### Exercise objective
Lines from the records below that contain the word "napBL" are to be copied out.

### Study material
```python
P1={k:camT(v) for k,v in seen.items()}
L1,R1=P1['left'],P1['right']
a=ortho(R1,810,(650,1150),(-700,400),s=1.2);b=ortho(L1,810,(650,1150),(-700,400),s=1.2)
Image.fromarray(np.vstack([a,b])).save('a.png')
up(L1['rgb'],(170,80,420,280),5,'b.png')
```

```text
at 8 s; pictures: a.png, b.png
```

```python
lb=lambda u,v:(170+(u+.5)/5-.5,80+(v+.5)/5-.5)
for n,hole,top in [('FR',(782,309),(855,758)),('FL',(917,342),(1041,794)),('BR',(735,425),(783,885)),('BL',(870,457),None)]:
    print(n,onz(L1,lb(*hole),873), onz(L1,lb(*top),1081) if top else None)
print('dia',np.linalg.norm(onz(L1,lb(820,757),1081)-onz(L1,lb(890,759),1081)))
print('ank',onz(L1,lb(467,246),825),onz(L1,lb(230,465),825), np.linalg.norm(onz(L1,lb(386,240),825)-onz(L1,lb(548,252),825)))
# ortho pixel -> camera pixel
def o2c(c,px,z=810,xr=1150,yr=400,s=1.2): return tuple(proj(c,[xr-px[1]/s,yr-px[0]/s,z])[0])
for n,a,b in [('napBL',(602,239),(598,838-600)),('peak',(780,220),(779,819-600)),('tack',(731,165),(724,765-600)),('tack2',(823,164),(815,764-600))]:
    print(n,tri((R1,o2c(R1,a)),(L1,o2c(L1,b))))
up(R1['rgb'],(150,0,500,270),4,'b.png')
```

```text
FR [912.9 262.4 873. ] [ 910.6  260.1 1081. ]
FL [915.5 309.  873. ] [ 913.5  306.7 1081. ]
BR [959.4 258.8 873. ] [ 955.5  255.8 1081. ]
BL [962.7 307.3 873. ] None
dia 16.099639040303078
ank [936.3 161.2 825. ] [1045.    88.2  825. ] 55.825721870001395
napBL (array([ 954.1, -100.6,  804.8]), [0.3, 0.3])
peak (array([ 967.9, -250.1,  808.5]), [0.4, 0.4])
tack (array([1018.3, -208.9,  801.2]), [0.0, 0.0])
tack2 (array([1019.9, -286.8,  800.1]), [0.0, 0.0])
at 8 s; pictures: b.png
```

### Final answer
for n,a,b in [('napBL',(602,239),(598,838-600)),('peak',(780,220),(779,819-600)),('tack',(731,165),(724,765-600)),('tack2',(823,164),(815,764-600))]:
napBL (array([ 954.1, -100.6,  804.8]), [0.3, 0.3])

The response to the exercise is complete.